Of all the chemicals available out the. What would be the most female friendly, increases sex drive and has low side effects.
Also if you guys suggest any thing you have tride that worked. What was it, any side effects, dosage size and you hight and weight (she is very petite so her dosage would probably be smaller)

Best regards

1 Like

Got it. I misunderstood your post on several points. No worries about the language. This kind of communication can be difficult, even if we’re all fluent in English.

Again, I’m not an expert on any of this.

@ behavioral/ mental I thought you were talking about a “low or no sex” situation. In that case, I’d have said to try to get it going again, even if it’s for the reasons I listed. I think the drive can go dormant, and we might need to remind our body what it’s missing, even if it’s on some kind of schedule at first. Women (and men) sometimes respond to stress/ anxiety/ depression by moving away from instead of toward their partner as a source of comfort/ stress relief/ positive feelings. All things that tend to help those mental/emotional problems, much like the positive effects of exercise. It’s all interconnected.

Sorry, I have no experience with trying supplements, herbs, natural remedies for this. It’s not very helpful, but I also experienced lowered libido when on BC pills, but that normalized on it’s own when I stopped taking them. No intervention required in my case.
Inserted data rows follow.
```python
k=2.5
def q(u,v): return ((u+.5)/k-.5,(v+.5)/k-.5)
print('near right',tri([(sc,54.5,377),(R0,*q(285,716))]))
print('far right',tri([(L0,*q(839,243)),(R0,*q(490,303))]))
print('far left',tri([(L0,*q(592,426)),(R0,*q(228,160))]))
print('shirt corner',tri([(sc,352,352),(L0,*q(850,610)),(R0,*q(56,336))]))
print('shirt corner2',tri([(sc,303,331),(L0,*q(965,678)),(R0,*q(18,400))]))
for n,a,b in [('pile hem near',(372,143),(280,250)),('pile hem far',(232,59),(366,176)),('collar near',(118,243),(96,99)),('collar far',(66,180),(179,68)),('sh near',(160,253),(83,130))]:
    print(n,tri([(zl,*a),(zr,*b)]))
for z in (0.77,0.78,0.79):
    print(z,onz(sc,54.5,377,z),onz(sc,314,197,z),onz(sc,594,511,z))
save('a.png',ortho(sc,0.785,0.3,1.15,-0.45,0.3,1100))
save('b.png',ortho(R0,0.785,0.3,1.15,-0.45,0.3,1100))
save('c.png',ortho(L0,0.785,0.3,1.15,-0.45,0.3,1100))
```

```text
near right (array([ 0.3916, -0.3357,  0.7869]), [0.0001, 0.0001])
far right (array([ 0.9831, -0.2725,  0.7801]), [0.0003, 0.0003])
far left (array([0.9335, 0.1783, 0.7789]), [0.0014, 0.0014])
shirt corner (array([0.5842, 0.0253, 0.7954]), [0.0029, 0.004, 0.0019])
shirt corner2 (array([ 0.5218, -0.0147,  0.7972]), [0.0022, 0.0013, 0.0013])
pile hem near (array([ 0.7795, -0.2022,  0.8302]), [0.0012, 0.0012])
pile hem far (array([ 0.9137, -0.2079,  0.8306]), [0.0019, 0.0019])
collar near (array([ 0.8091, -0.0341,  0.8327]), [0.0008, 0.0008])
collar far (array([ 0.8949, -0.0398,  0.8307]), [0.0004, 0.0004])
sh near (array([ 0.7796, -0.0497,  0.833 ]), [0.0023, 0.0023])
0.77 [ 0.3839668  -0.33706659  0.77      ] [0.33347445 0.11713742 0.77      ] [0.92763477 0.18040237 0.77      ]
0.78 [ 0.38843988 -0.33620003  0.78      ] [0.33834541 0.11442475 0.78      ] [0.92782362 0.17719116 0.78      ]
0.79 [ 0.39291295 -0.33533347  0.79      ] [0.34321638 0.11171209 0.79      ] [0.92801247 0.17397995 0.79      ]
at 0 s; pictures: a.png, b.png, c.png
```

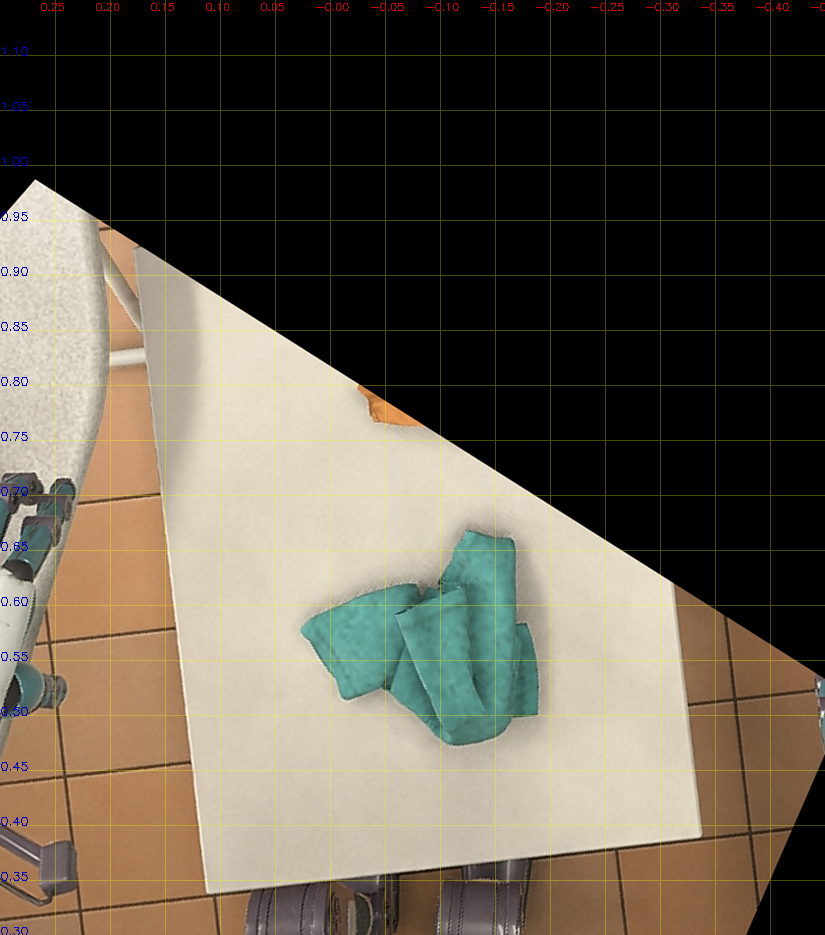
Well im willing to put my money on that this has something to do with bodychemistry. Since most other things like diet physical health ect are on point.
We are currently struggling with doctors to do full lab tests. Why is that so damn hard though, when you think your car is failing then you have it checked no problem. But when it is your body and health then you have to argue and struggle to know for sure, and most answer you get is “it probably nothing”.